The president of the British Computer Society (BCS), Professor Nigel Shadbolt, has called on the UK to join the growing debate surrounding net (Internet) neutrality.
To date most have considered net neutrality to be a U.S. problem, which the BCS believes to be a serious mistake:
The term "Net neutrality" refers, in its most extreme sense, to the idea that all bits are created equal and that Internet traffic should under no circumstances be tiered in any way. Opponents of Net neutrality argue that certain types of traffic are already necessarily prioritized over other types--voice over Internet Protocol, or voIP, is a frequently used example--and that to mandate Net neutrality would limit both that functionality and the ability of Internet service providers to charge different rates for different connection speeds.

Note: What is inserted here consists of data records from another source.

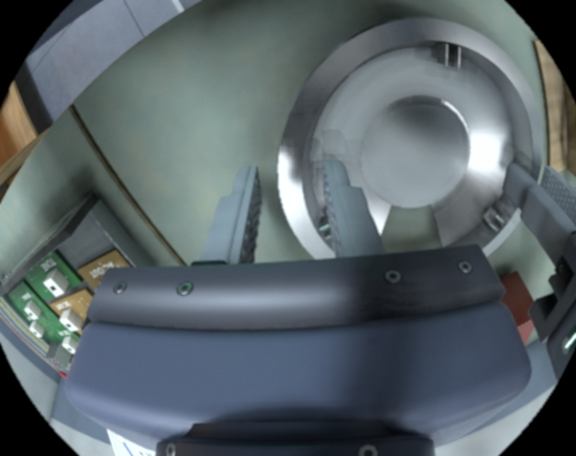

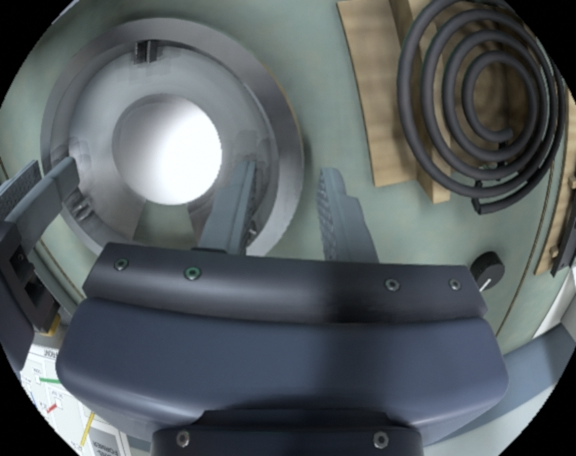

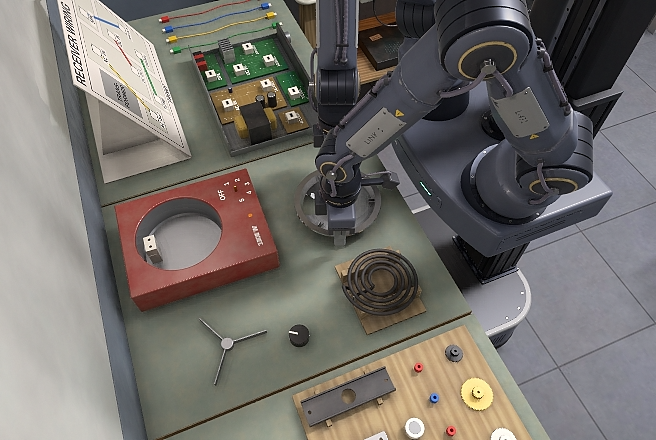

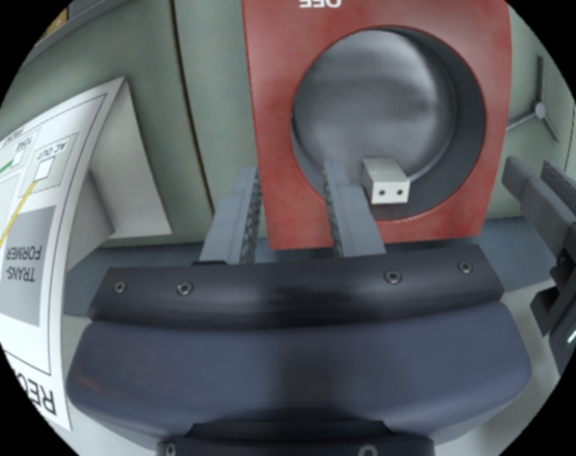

Because Internet users in the U.S. tend to have a smaller range of ISPs to choose from than do users in the U.K., the consensus in the U.K. has been that Net neutrality is a U.S.-centric debate.

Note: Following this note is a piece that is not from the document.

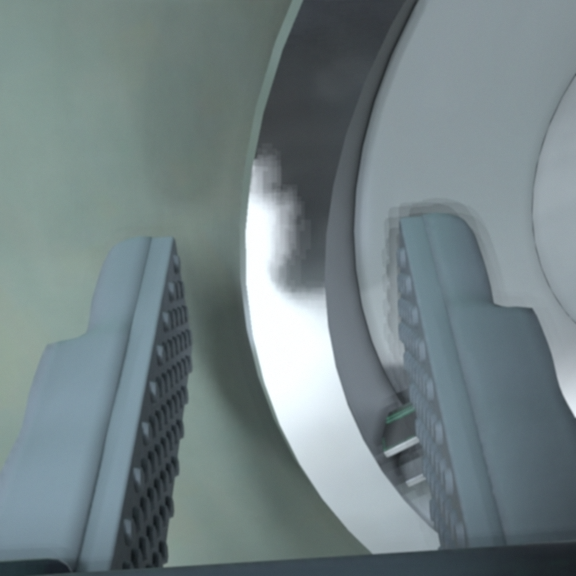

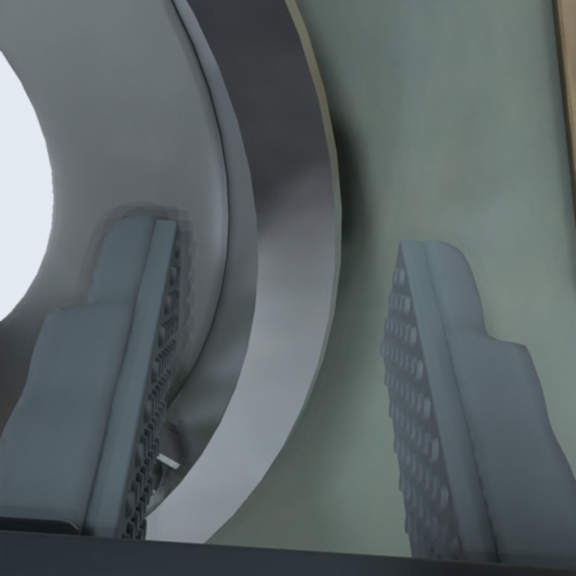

"We might feel that we're happy with the degree of market force and flexibility in the U.K., but...what is clear is that some of the major content providers originate out of the U.S., and if things actually became tiered in any sense we would feel the impact in the U.K. and the EU," said Shadbolt. "When there are proposals floating around before Congress or whatever, whatever your view, it is required to examine the issues. It is a complex field."
ZDNet's summary offers some interesting insight into an often ignored debate over this side of the pond. Many UK ISP's restrict traffic to specific services as a way of limiting congestion and maintaining performance.